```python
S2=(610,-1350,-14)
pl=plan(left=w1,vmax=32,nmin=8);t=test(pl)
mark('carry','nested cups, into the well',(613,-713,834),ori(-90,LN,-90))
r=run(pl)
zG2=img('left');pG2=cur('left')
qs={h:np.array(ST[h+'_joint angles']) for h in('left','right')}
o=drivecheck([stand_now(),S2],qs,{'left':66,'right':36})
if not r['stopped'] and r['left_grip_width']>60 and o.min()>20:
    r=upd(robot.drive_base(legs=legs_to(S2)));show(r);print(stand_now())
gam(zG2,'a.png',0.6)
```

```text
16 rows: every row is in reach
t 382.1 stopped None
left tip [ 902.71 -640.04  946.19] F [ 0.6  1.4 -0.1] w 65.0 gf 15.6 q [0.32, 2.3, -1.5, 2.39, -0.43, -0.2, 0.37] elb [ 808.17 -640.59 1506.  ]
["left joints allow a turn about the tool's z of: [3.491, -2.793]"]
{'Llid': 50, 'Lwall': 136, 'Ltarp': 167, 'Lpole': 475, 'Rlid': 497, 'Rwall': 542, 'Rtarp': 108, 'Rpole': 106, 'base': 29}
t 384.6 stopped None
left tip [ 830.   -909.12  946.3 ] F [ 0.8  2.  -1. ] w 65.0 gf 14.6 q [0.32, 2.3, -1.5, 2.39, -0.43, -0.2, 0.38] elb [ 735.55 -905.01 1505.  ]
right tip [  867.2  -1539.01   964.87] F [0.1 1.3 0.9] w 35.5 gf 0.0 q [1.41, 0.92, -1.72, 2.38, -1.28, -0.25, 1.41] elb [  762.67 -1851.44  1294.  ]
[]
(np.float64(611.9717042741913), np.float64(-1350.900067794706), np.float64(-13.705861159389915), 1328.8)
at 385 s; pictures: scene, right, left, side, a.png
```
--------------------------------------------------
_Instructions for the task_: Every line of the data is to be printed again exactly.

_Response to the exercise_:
```python
S2=(610,-1350,-14)
pl=plan(left=w1,vmax=32,nmin=8);t=test(pl)
mark('carry','nested cups, into the well',(613,-713,834),ori(-90,LN,-90))
r=run(pl)
zG2=img('left');pG2=cur('left')
qs={h:np.array(ST[h+'_joint angles']) for h in('left','right')}
o=drivecheck([stand_now(),S2],qs,{'left':66,'right':36})
if not r['stopped'] and r['left_grip_width']>60 and o.min()>20:
    r=upd(robot.drive_base(legs=legs_to(S2)));show(r);print(stand_now())
gam(zG2,'a.png',0.6)
```

```text
16 rows: every row is in reach
t 382.1 stopped None
left tip [ 902.71 -640.04  946.19] F [ 0.6  1.4 -0.1] w 65.0 gf 15.6 q [0.32, 2.3, -1.5, 2.39, -0.43, -0.2, 0.37] elb [ 808.17 -640.59 1506.  ]
["left joints allow a turn about the tool's z of: [3.491, -2.793]"]
{'Llid': 50, 'Lwall': 136, 'Ltarp': 167, 'Lpole': 475, 'Rlid': 497, 'Rwall': 542, 'Rtarp': 108, 'Rpole': 106, 'base': 29}
t 384.6 stopped None
left tip [ 830.   -909.12  946.3 ] F [ 0.8  2.  -1. ] w 65.0 gf 14.6 q [0.32, 2.3, -1.5, 2.39, -0.43, -0.2, 0.38] elb [ 735.55 -905.01 1505.  ]
right tip [  867.2  -1539.01   964.87] F [0.1 1.3 0.9] w 35.5 gf 0.0 q [1.41, 0.92, -1.72, 2.38, -1.28, -0.25, 1.41] elb [  762.67 -1851.44  1294.  ]
[]
(np.float64(611.9717042741913), np.float64(-1350.900067794706), np.float64(-13.705861159389915), 1328.8)
at 385 s; pictures: scene, right, left, side, a.png
```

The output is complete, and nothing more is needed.